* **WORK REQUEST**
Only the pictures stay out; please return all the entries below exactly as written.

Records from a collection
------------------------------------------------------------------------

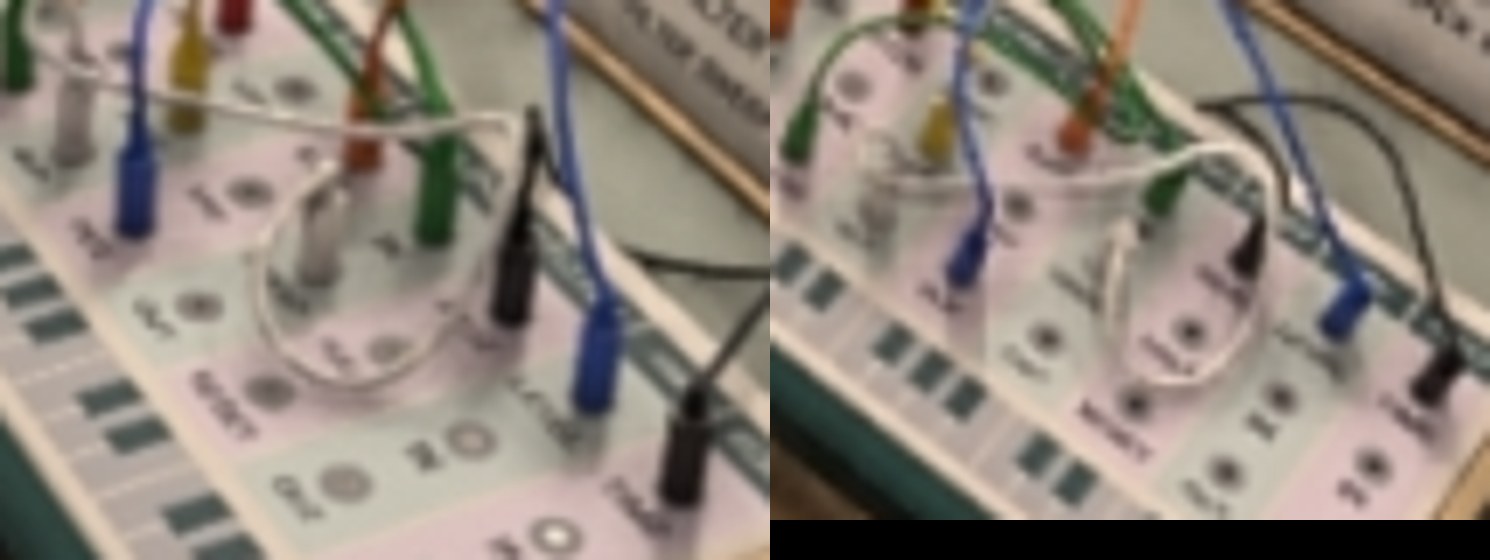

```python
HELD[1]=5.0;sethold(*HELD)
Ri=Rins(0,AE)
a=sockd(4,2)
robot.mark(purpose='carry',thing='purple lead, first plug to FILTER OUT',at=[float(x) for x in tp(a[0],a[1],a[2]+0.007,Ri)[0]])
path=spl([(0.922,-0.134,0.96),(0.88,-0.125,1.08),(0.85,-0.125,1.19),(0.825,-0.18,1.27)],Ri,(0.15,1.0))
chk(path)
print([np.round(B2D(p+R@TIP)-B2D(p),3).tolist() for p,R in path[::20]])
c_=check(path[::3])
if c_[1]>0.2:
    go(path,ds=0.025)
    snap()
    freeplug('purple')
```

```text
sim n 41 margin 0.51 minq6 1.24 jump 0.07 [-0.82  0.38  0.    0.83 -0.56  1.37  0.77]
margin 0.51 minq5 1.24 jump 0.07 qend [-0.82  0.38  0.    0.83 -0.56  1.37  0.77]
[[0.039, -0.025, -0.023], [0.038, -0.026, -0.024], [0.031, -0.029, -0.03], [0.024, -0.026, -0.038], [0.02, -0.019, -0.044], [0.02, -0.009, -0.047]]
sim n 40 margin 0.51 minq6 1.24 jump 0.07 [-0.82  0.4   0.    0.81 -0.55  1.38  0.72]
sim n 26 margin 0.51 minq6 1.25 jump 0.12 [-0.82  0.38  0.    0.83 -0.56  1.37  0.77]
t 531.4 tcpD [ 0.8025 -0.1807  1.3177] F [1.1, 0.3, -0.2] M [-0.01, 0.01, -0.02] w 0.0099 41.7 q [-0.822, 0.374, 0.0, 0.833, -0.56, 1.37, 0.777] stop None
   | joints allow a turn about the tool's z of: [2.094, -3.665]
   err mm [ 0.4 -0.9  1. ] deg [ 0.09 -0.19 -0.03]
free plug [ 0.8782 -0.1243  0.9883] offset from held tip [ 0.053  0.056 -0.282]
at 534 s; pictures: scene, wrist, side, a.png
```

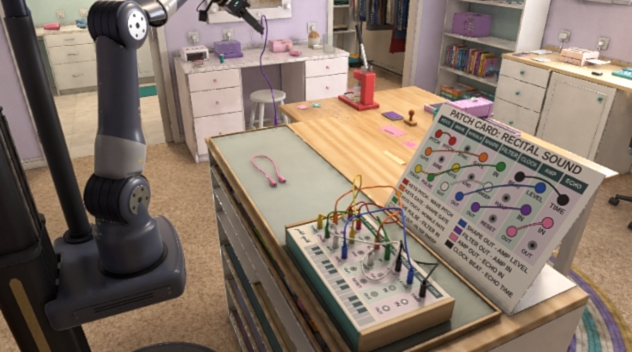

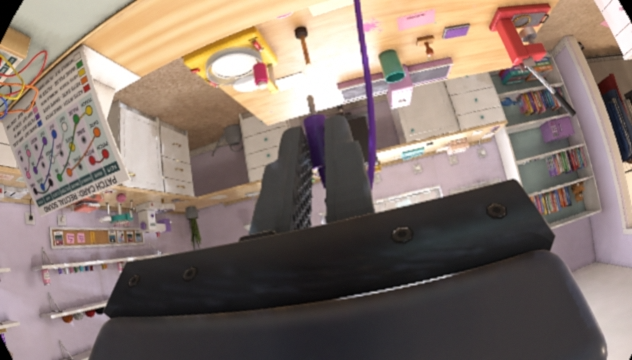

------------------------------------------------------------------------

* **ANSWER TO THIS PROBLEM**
```python
HELD[1]=5.0;sethold(*HELD)
Ri=Rins(0,AE)
a=sockd(4,2)
robot.mark(purpose='carry',thing='purple lead, first plug to FILTER OUT',at=[float(x) for x in tp(a[0],a[1],a[2]+0.007,Ri)[0]])
path=spl([(0.922,-0.134,0.96),(0.88,-0.125,1.08),(0.85,-0.125,1.19),(0.825,-0.18,1.27)],Ri,(0.15,1.0))
chk(path)
print([np.round(B2D(p+R@TIP)-B2D(p),3).tolist() for p,R in path[::20]])
c_=check(path[::3])
if c_[1]>0.2:
    go(path,ds=0.025)
    snap()
    freeplug('purple')
```

```text
sim n 41 margin 0.51 minq6 1.24 jump 0.07 [-0.82  0.38  0.    0.83 -0.56  1.37  0.77]
margin 0.51 minq5 1.24 jump 0.07 qend [-0.82  0.38  0.    0.83 -0.56  1.37  0.77]
[[0.039, -0.025, -0.023], [0.038, -0.026, -0.024], [0.031, -0.029, -0.03], [0.024, -0.026, -0.038], [0.02, -0.019, -0.044], [0.02, -0.009, -0.047]]
sim n 40 margin 0.51 minq6 1.24 jump 0.07 [-0.82  0.4   0.    0.81 -0.55  1.38  0.72]
sim n 26 margin 0.51 minq6 1.25 jump 0.12 [-0.82  0.38  0.    0.83 -0.56  1.37  0.77]
t 531.4 tcpD [ 0.8025 -0.1807  1.3177] F [1.1, 0.3, -0.2] M [-0.01, 0.01, -0.02] w 0.0099 41.7 q [-0.822, 0.374, 0.0, 0.833, -0.56, 1.37, 0.777] stop None
   | joints allow a turn about the tool's z of: [2.094, -3.665]
   err mm [ 0.4 -0.9  1. ] deg [ 0.09 -0.19 -0.03]
free plug [ 0.8782 -0.1243  0.9883] offset from held tip [ 0.053  0.056 -0.282]
at 534 s; pictures: scene, wrist, side, a.png
```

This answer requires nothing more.